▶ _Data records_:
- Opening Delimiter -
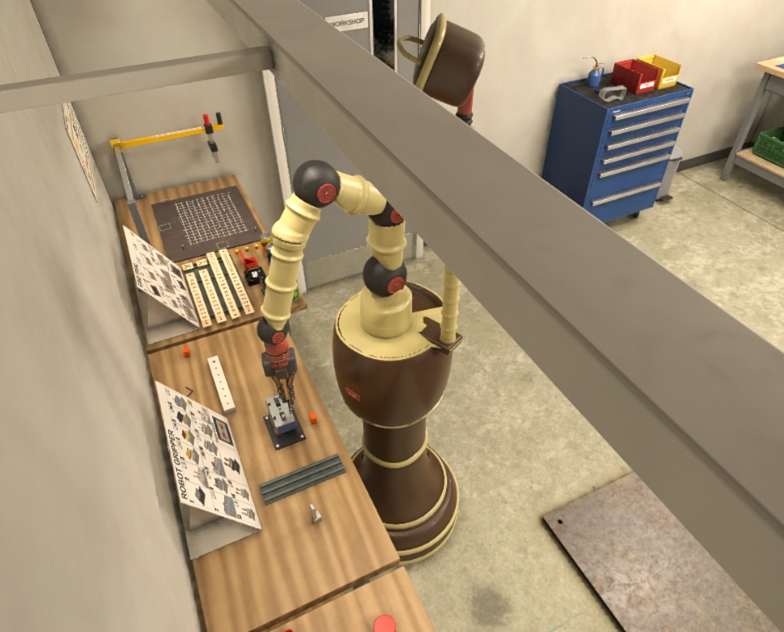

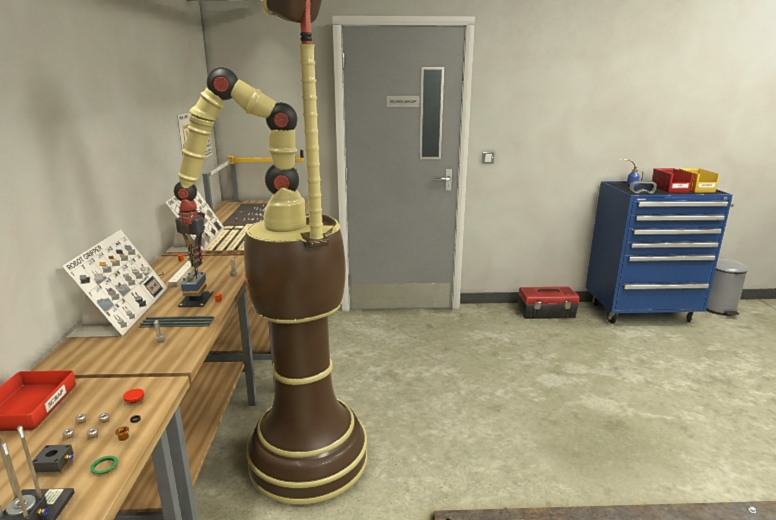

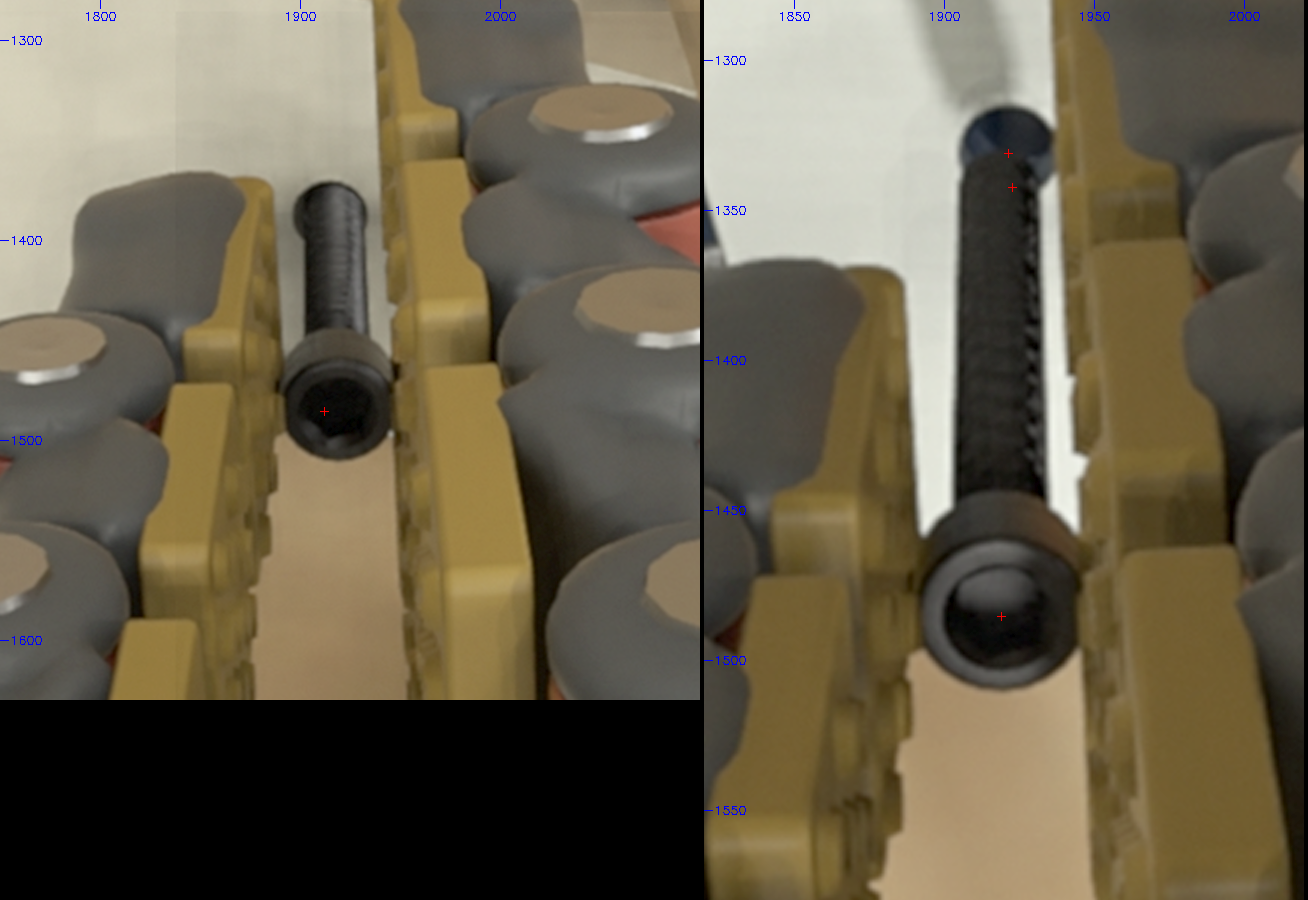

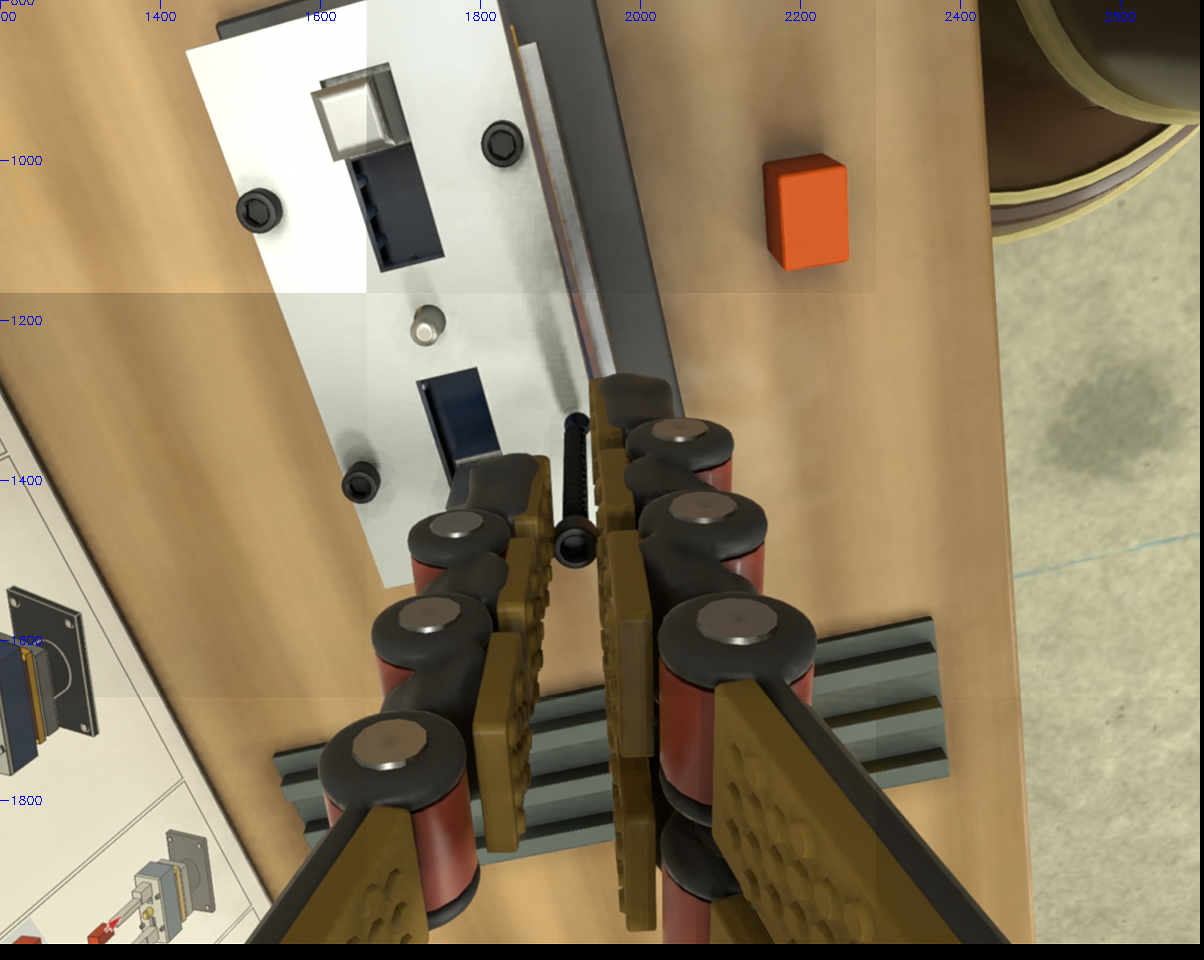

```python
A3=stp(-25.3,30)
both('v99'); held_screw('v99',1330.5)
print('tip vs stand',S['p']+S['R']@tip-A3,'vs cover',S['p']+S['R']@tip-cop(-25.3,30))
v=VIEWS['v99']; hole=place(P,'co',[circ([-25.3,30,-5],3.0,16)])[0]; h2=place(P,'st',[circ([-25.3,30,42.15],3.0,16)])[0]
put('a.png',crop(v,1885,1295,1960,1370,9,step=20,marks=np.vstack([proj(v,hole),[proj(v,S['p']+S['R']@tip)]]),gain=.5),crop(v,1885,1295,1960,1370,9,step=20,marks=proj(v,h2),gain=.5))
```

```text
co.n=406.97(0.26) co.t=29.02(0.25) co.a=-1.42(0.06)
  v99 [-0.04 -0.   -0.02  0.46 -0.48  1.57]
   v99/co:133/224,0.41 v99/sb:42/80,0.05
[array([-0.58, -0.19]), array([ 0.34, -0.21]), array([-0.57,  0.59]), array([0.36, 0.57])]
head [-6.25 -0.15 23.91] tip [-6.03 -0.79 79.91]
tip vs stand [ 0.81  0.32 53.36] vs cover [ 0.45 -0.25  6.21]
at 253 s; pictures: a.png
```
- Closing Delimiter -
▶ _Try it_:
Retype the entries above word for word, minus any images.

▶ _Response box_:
```python
A3=stp(-25.3,30)
both('v99'); held_screw('v99',1330.5)
print('tip vs stand',S['p']+S['R']@tip-A3,'vs cover',S['p']+S['R']@tip-cop(-25.3,30))
v=VIEWS['v99']; hole=place(P,'co',[circ([-25.3,30,-5],3.0,16)])[0]; h2=place(P,'st',[circ([-25.3,30,42.15],3.0,16)])[0]
put('a.png',crop(v,1885,1295,1960,1370,9,step=20,marks=np.vstack([proj(v,hole),[proj(v,S['p']+S['R']@tip)]]),gain=.5),crop(v,1885,1295,1960,1370,9,step=20,marks=proj(v,h2),gain=.5))
```

```text
co.n=406.97(0.26) co.t=29.02(0.25) co.a=-1.42(0.06)
  v99 [-0.04 -0.   -0.02  0.46 -0.48  1.57]
   v99/co:133/224,0.41 v99/sb:42/80,0.05
[array([-0.58, -0.19]), array([ 0.34, -0.21]), array([-0.57,  0.59]), array([0.36, 0.57])]
head [-6.25 -0.15 23.91] tip [-6.03 -0.79 79.91]
tip vs stand [ 0.81  0.32 53.36] vs cover [ 0.45 -0.25  6.21]
at 253 s; pictures: a.png
```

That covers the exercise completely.